Title Mathematical modeling, analysis and simulation of coupled flow-structure interaction with applications to biological, bio-inspired and engineering systems
Speaker Padmanabhan Seshaiyer
George Mason University

Over the last decade, there have been dramatic advances in mathematical modeling, analysis and simulation techniques to understand fundamental mechanisms underlying fluid-structure interaction (FSI). To model a strong FSI interaction one must efficiently couple mathematical models with proper kinematics and dynamic coupling conditions. This work will present the results from projects that evolved from multidisciplinary applications of differential equations for fluid-structure interaction problems in biological, bio-inspired and engineering systems. Specifically, numerical methods for efficient computation of nonlinear interaction for coupled differential equation models that arise from such multiphysics applications will be presented. Some theoretical results that validate the reliability and robustness of the proposed computational methodology will also be presented. We will also discuss how such projects can provide opportunities for students at all levels to employ transformative research in multidisciplinary areas.

Friday April 19

No talk today

Friday April 26

Undergraduate Senior Thesis Presentations

Title A Force-Based Biophysical Model of Border Cell Migration: Unraveling the mechanism of collective cell migration
Speaker David Stonko (advisors: Peercy-Math/Stat, Starz-Gaiano-Biol Sci)

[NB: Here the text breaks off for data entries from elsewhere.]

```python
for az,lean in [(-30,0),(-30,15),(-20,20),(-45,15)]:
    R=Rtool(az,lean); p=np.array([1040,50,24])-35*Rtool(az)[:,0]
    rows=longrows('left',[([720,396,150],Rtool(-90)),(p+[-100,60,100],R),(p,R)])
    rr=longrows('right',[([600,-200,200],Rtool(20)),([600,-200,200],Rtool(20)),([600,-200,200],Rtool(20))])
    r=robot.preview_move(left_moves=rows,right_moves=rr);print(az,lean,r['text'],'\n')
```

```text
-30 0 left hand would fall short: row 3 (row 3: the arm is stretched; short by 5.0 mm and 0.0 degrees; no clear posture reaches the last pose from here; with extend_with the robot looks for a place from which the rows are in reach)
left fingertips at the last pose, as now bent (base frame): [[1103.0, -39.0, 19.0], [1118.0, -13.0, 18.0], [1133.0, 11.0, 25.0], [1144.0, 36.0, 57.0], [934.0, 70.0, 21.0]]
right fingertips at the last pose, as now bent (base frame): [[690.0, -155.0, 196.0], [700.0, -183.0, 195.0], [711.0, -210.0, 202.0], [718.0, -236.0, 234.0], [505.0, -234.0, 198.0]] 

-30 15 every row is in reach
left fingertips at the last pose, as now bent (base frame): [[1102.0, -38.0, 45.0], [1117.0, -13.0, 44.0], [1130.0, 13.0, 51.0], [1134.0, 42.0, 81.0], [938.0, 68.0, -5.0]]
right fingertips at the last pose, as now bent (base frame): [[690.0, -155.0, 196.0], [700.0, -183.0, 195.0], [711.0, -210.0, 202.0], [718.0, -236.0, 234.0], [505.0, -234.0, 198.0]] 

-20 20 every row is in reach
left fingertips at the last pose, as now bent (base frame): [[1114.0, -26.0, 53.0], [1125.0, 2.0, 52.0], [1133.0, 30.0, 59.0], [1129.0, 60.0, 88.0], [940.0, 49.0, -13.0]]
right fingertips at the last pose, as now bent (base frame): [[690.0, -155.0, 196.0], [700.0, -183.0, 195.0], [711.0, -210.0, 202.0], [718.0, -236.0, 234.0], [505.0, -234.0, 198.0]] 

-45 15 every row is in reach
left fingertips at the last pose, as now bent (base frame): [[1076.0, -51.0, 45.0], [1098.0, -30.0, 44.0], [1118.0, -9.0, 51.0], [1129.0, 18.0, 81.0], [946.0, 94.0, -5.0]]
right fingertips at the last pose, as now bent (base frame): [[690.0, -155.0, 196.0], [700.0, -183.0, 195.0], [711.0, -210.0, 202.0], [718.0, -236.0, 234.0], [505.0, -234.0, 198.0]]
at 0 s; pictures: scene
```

Title Ideals and automorphisms of the semidefinite cone under the Schur product
Speaker Babhru Joshi (advisor: Gowda-Math/Stat)

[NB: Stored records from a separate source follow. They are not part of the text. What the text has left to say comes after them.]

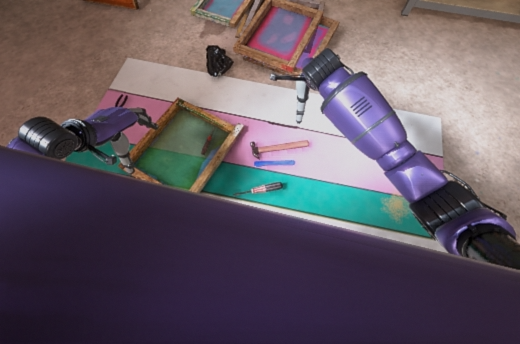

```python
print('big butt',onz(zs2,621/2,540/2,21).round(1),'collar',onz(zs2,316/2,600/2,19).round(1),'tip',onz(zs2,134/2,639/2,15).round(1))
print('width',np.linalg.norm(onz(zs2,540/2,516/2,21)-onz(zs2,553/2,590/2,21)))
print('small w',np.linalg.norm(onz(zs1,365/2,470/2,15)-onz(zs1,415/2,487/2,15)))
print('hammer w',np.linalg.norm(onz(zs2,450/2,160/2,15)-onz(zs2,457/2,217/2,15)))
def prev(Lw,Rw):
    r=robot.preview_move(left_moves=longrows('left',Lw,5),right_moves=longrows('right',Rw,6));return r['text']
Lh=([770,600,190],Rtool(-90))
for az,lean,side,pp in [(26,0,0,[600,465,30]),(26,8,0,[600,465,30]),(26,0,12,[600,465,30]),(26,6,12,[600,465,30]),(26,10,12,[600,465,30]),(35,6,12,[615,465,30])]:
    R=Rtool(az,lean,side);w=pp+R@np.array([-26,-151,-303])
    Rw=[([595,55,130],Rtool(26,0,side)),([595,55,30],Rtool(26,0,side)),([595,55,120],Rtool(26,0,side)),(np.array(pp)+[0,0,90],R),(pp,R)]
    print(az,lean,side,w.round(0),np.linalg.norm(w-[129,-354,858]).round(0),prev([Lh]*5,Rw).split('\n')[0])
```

Title A Mathematical Model of Melanopsin Activation
Speaker Drew Thatcher (advisors: Hoffman-Math/Stat, Robinson-Biol Sci)


Friday May 3

Title A dynamical system modeling a supply chain: stability and instability
Speaker Tom Seidman

We model a demand controlled inventory/resupply system using a signal kanban policy for re-ordering a batch from a supplier (processor/manufacturing station,…), which then takes both supplies and time for this. This defines a dynamical system response to external demand and, assuming a natural capacity condition, we ask whether this always will be stable (requiring only bounded buffers). Stability is shown under an acyclicity condition on the assignments of suppliers to buffers and an example (somewhat based on the Kumar-Seidman instability example for source control supply) showing the necessity of such a condition.